Но никогда еще в своей отнюдь не доброй, пятый десяток давно уж разменявшей жизни не испытывал он такого истошного, показалось — последнего ужаса, всей донной мутью своей захлестнувшего его разум, волю его смявшего… нет, он и не знал даже, что такой — последний — возможен у человека вообще, тем более у него. Не раз уже, нет — куда как много раз представлявший себе в скверные минуты до противной слабости свой совсем уж не теоретический, а вполне физиологичный и, в особенности, Я-утратный финал, он тем не менее уверен был, что встретит его не с худшей, по меньшей мере, паникой внешний и внутренней, чем большинство двуногое… И дело было даже не столько в том, что здесь и сейчас этой уверенности в нем не стало, сменившись подозрением, что такой жуткий, по репетиции судя, конец уготован именно и только ему; нет, верхом сознания он все же понимал, что как ни посягай на избранность, а финал-то будет у него, скорее всего, самым что ни есть обычным, а для других-то и обыденным. Тут же, однако, явлен был какой-то неестественный и нещадный перехлест, перебор тем более чудовищный, что был мгновенным и, главное, беспричинным же, без какой-либо опасности даже, угрозы… сверхъестественный, вот именно.

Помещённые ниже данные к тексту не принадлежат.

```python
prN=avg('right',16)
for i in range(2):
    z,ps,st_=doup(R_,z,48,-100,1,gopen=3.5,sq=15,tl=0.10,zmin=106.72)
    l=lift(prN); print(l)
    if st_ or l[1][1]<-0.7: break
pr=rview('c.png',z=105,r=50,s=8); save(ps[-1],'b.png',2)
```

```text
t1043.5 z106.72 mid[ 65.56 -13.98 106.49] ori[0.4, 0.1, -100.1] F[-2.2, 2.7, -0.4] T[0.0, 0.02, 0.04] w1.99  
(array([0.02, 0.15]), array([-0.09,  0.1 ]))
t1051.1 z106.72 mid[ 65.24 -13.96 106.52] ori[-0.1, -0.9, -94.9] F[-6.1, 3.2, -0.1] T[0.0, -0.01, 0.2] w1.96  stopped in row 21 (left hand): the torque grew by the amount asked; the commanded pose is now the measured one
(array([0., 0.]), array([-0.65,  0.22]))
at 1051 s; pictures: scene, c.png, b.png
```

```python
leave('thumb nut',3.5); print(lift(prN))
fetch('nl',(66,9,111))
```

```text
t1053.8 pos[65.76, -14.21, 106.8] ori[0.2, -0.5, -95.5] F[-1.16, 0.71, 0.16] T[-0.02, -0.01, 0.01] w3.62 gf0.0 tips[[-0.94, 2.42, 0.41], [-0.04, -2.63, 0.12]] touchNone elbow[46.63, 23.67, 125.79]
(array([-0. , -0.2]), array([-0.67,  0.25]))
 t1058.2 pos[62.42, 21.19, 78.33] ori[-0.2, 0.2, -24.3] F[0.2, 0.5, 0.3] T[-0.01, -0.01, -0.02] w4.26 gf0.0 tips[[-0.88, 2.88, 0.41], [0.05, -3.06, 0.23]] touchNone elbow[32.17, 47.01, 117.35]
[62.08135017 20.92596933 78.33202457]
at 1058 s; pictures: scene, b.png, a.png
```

И никак не мог расцепить зубы, до судороги стиснутые в беспамятстве страха, плоть прихватившие, рот наполнился сладковато-тошной кровью, а он не в состоянии был даже сглотнуть ее. Но проглотил с отвращением — не к своей крови, а уже к себе, не устоявшему, стоптанному паникой собственной и тем униженному донельзя; и как отравы глотнул, слабостью залило и будто распяло по дивану, размазало по плоскому, вроде тусклой картинки, еще не обретшему стереоскопической глубины перед глазами окруженью комнатному, бытовухе презренной, и он закрыл их, глаза.

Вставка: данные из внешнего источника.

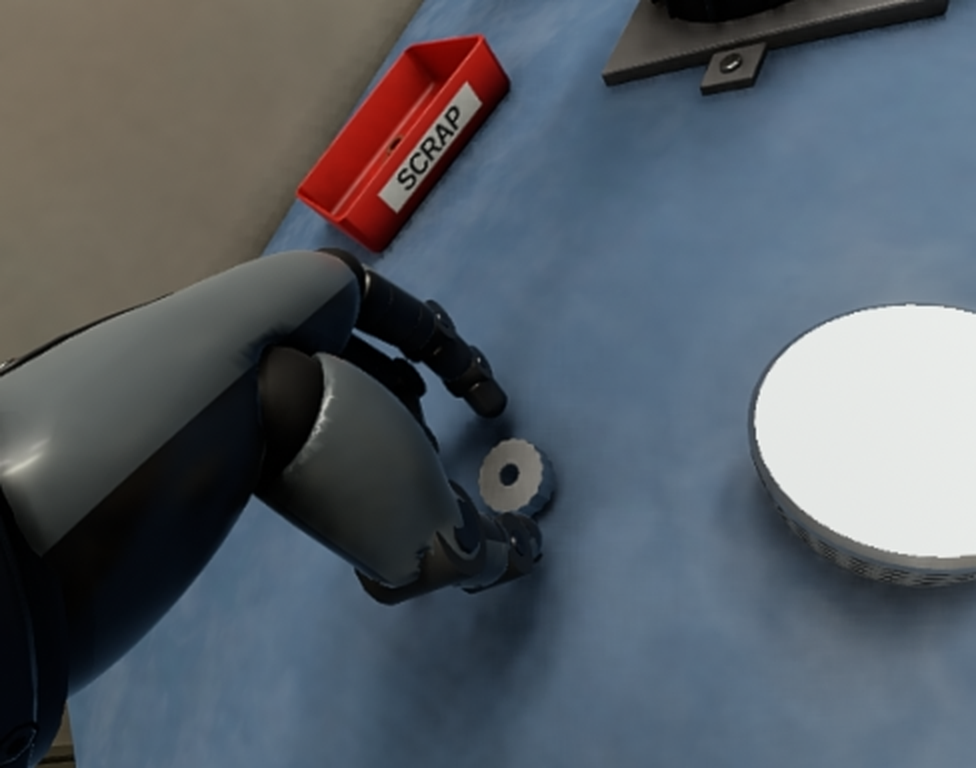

Да, ничуть не меньше унижен был он, чем устрашен, это надо было признать и стерпеть, ни сил в нем, ни гордости не оставалось теперь даже и на какой-никакой мысленный протест, на трепыханье…Да и то растерянное и малосвязное, что лихорадочно пыталось собрать себя за надбровными дугами, мыслями назвать можно было лишь с большой натяжкой. И только одно сразу ясным стало: с ним, с его волей и разумом не посчитались ни на миг, ни на гран, им даже не пренебрегли как малостью — поскольку просто не заметили, для той запредельной, все и вся сламывающей силы он не существовал даже и как малость. Главное же, он совершенно не понимал, что произошло… не эпилептическое нечто? Нет, болезнью гениев не страдал и страдать никак уж не хотел, да и не было никакого припадка, он же помнил почти все — до жути, помалу сейчас отпускающей его. Или это с тем необычным связано, не зря же насторожившим его сразу: пыль не пыль, но что-то мерцающее в воздухе, цепенящее, дыханье спирающее? И будто не миру здешнему принадлежащее, вдобавок, чуждое всему здесь и не то что враждебное, нет, но… Оттуда? Его мозг в большой и, знает он, непрочной черепной коробке макроцефала отказывался сейчас понимать происшедшее, слишком еще близок был ужас самоутраты, и не ее только, помнит он уже, но всего, всего… Как бы и чем ни жил он, что бы ни делал или хотел сделать — все подлежало не просто забвению или даже силовому, в борьбе, уничтоженью, а простейшему и мгновенному обнулению, реакции нейтрализации примитивной, химической, что-то вроде гашения извести… с той только разницей, что даже не зашипит. Слишком близко это все, и еще мокры были ладони и загривок от пережитого пароксизма, совершенно животного, безудержного, и все дрожала и дергалась, тонко вскрикивала жилка какая-то подколенная, и оторопью остановило, заморозило взгляд. Так, верно, предок его дальний глядел вослед пролетевшему над плечом дротику, копью ли судьбы… а не надо, гляди в другую сторону: откуда?!.